Затем снова следовало написанное рукой Нины.
— «Кто для отрядов составляет планы? — читал Рябинин. — Учителя. Кто проводит сборы? Учителя. А стенгазеты? Любой паршивенький стенд делается в учительской. А потом всюду показывают — вот какие у нас пионеры молодцы! Так и в моем отряде было, так и у других вожатых. Я-то хоть чего-то добилась. Жалкие, впрочем, успехи. А совет дружины — это что, не бутафория? О какой же мы пионерской организации всю дорогу кудахчем? Где она у нас в школе? А старушка дира наша и тетя лошадь»
Рябинин поднял на жену глаза:
— Что это?
— Дира — значит директор. Тетя лошадь… так они, видимо, старшую пионервожатую зовут. Очень рослая и нескладная. И в лице у нее действительно есть что-то…
— «А старушка дира наша и тетя лошадь либо совсем слепы, либо глупы до ужаса. А скорее всего просто лицемерят».
На этом запись обрывалась.
— Директор видела?
— Не знаю… Но инспектор сказала мне, что после того собрания было комсомольское бюро, на котором директор потребовала призвать Нину к порядку, на что наша с тобой дочь ответила еще более сердитой речью.
Рябинин рассеянно полистал книжку.
— Каким образом она оказалась у инспектора?
— Ей прислали.
— Прислали?
— Видимо, кому-то в классе очень захотелось этого.
Он стиснул книжку, и она скрипнула корочками.
— Так вот почему Нина ушла!
— Нет, нет, не путай. Основная причина все-таки та, о которой ты знал.
— Что же инспектор столько времени держала книжку?

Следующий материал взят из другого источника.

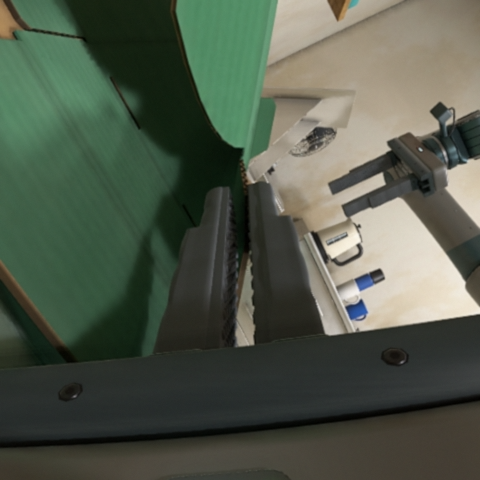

—..Заработалась И потом… разговор предстоял не из приятных. У нас с ней уже было однажды. Тогда это касалось тебя и меня. А теперь дочь. Яблоко от яблони…
— Что за чертовщина?!
— Как бы это тебе все по порядку?.. Ладно, сначала об этой книжке… Понимаешь, чему инспектор более всего ужаснулась? Как посмела Нина утверждать, что в школе нет пионерской организации! Разве может быть так, чтобы в школе не было пионерской организации? Она должна быть. А раз она должна быть, значит, она есть. Понимаешь, какая логика?.. Нина не соврет, ты знаешь, она сама честность. И чего там играть в прятки, у них в школе действительно пионерская работа подменена работой учителей. Это же страшно! В детях воспитывается лицемерие, убивается инициатива. Тут надо в набат бить!.. А инспектор твердит: раз должна быть пионерская организация, значит, она есть. Есть — и все. Говорить обратное — крамола, подрыв всех основ.
— Что это, трусость, фарисейство, сознательный обман?
— Тут все сложнее и глубже. Скорее самообман.
Привычка к самообману… Помнишь свою командировку на село в пятидесятом или пятьдесят первом?
— Еще бы! Единственный случай, когда я не смог написать ни строчки.
— Помнишь хлеб, который ты оттуда привез?
— Из отрубей…
— В то время мы с этой Лидией Ананьевной работали в одной школе. Я возьми да и расскажи ей, что ты привез. Возмутилась она ужасно.
— Хлебом?
— Конечно, нет. Тобой и мной. Раз официально говорили, что на селе у нас расцвет и благоденствие, значит, так и есть.
— Атрофия самостоятельности.
— В этом человеке полная.
— Но, черт возьми, неужели она. Как eel
— Лидия Ананьевна.
— Неужели она не изменилась? Времена-то теперь другие.
— Разве окаменелости меняются?
Они снова помолчали.
— Между прочим, — заметила Екатерина Ивановна, — решение Нины сэкономить год учебы они тоже считают крамолой, подрывом основ.
— Кто «они»?
— И Лидия Ананьевна и директор.
В прихожей раздалось два звонка. Два — это к ним, к Рябининым. Значит, уже гости.